He cut his teeth in party administration as the State Youth Leader of the defunct National Party of Nigeria (NPN) in the old Plateau State (comprising present-day Plateau and the Nasarawa States) in the Second Republic. Those were the days Chief Augustus Akinloye held sway as the national chairman of NPN, while Chief Adeniran Ogunsanya loomed large in the Nigeria Peoples Party (NPP) and Unity Party of Nigeria (UPN) revolved around the legend, Chief Obafemi Awolowo.
Besides, Al-Makura upped his experience in party administration as the State Secretary of the National Republican Convention (NRC) from 1990 to 1992 in the Third Republic. Whether the APC will be comfortable to have the EFCC countinually hound its next chairman is his major flaw.
A two-term governor of Benue State, Senator George Akume who is also the current Minister of Special Duties and Inter-Governmental Affairs is said to be on the radar of some of the APC governors to emerge as the third substantive national chairman of the party. A distinguished Senator, Akume is seen by his supporters as the most eligible aspirant to occupy the post of the national chairman of APC.
Akume, who has pointedly declared that his ambition to lead the state is not a do-or-die affair said, “I am qualified, having served at the state and federal level at different capacities, if given the opportunity I will bring my wealth of experiences to bear on my work”.
Senator Akume who acknowledged support he was getting from Nigerians said, “Many people have been talking to me about the issue of national chairman of the party and there are many groups and individuals who are already canvassing support for me and I believe that God’s time is always the best.”

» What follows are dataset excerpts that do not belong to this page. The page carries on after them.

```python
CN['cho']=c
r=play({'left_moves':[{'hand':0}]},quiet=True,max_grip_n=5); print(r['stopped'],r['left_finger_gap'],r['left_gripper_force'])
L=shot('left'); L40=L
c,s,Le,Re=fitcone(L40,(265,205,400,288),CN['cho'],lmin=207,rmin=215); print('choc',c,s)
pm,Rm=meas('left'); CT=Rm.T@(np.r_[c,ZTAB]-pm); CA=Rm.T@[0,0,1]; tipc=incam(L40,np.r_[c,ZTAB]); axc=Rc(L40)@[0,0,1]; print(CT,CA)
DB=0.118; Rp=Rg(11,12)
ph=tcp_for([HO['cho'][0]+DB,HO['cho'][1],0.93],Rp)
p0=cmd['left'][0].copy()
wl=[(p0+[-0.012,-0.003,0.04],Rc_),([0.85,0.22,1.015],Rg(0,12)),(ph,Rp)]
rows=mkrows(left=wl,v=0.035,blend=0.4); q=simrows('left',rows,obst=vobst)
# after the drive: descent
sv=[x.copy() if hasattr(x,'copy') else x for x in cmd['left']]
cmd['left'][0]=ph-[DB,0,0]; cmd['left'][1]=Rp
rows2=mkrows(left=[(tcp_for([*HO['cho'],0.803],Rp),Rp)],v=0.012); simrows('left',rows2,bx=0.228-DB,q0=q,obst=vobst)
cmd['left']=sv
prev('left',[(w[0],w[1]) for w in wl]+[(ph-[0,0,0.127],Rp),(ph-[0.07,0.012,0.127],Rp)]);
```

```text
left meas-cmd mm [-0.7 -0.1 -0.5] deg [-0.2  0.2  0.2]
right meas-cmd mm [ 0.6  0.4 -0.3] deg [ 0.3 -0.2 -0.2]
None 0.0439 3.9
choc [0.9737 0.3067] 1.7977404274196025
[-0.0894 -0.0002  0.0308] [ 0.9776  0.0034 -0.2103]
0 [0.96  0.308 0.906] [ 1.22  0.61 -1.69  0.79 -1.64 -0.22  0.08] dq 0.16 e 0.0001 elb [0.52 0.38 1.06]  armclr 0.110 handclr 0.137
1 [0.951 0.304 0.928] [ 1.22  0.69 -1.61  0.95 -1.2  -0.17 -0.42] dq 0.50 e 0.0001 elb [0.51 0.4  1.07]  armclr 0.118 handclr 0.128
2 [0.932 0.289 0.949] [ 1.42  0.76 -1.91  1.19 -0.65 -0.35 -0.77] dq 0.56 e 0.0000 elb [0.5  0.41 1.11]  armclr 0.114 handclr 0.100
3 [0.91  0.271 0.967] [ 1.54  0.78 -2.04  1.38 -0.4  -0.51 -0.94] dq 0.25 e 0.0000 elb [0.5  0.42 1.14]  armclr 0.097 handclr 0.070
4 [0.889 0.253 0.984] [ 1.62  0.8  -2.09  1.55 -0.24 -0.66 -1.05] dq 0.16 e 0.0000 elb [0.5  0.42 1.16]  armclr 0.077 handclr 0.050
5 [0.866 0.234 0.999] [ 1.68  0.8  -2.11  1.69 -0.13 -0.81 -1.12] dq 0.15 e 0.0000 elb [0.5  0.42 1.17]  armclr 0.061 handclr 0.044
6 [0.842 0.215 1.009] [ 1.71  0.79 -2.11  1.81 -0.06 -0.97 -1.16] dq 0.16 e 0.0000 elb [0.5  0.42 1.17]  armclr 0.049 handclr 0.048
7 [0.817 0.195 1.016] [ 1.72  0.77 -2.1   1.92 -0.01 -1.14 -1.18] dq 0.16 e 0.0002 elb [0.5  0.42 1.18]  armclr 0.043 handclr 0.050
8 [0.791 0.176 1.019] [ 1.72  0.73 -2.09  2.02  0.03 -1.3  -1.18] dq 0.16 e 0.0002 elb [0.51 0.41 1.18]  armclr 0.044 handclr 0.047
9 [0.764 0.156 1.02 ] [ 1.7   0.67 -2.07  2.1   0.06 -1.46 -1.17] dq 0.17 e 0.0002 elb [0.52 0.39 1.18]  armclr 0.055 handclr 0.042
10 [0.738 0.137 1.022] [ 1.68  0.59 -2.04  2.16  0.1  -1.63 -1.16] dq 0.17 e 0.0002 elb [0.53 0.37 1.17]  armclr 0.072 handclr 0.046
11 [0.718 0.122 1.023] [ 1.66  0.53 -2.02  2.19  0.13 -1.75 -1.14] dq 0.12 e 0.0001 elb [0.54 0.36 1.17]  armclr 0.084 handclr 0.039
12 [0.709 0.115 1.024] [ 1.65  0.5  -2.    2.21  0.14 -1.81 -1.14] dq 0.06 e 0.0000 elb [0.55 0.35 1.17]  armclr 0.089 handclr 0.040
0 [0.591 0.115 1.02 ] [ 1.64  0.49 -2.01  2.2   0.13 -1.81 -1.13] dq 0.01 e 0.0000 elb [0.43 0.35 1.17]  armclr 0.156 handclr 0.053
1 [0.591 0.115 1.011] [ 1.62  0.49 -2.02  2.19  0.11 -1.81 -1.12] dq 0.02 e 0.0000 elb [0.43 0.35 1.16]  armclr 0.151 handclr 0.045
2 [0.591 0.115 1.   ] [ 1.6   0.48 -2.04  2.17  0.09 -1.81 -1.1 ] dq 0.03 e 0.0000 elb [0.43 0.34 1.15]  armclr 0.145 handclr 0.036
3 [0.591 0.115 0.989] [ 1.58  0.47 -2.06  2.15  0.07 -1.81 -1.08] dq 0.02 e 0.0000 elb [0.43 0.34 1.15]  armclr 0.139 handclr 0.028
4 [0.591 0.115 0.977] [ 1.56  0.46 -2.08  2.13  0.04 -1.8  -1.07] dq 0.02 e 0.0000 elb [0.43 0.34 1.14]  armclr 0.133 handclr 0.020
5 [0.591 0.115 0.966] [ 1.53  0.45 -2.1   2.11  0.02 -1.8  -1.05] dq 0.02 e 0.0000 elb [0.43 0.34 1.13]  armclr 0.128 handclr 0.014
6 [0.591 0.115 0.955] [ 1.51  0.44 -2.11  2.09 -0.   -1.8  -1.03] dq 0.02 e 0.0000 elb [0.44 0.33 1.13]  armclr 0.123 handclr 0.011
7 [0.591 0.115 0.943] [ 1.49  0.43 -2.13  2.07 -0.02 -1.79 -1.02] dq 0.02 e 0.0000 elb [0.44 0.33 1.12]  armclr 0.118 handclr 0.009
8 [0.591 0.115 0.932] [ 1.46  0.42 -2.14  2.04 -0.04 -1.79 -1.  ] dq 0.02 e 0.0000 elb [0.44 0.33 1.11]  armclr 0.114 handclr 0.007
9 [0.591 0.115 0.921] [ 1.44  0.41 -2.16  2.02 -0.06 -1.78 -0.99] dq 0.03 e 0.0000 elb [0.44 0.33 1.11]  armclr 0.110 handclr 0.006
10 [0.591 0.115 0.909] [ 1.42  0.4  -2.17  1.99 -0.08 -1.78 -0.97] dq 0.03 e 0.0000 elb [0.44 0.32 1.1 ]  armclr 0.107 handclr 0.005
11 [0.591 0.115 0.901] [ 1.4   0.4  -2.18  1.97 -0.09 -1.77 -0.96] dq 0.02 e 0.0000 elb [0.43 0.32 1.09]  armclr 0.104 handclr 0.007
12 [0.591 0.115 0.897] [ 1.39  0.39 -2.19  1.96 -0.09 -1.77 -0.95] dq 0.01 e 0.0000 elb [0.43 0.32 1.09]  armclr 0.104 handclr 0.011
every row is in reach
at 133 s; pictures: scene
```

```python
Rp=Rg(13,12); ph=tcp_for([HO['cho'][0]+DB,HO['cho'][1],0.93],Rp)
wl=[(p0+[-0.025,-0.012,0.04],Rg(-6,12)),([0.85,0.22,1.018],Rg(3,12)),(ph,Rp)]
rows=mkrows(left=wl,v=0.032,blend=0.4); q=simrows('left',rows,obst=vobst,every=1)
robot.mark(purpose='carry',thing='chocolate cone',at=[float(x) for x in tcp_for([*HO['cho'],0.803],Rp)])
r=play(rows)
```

A former minority leader of the Senate from June 2011 to June 2015 who recently opened a campaign office in Abuja to actualise his ambition Akume believes time has come for the party to benefit from his political experience. One of his supporters said: “Our leader has all it takes to lead the party. Having successfully governed a state for eight years, he was a Senator, where he was elected as Minority Leader because of the traits his colleagues saw in him and now a minister. This is the type of leader we need to bring his experience to bear in piloting the affairs of the party. The kind of national chairman we need now can unite the party, he must have grassroots appeal and command the respect of all members.”
THE 54-year old lawmaker representing the Niger East senatorial district in the upper chamber of the National Assembly is believed to have support of some strong forces in the party, especially a presidential aspirant that is already making waves across the country. Fondly called, “Sani 313” by his political admirers, the chairmanship hopeful represents the new political yearnings.
He may not have intimidating credential of a former governor or minister, a businessman turned politician, he stands out as one of the major contenders for the national chairmanship of the party.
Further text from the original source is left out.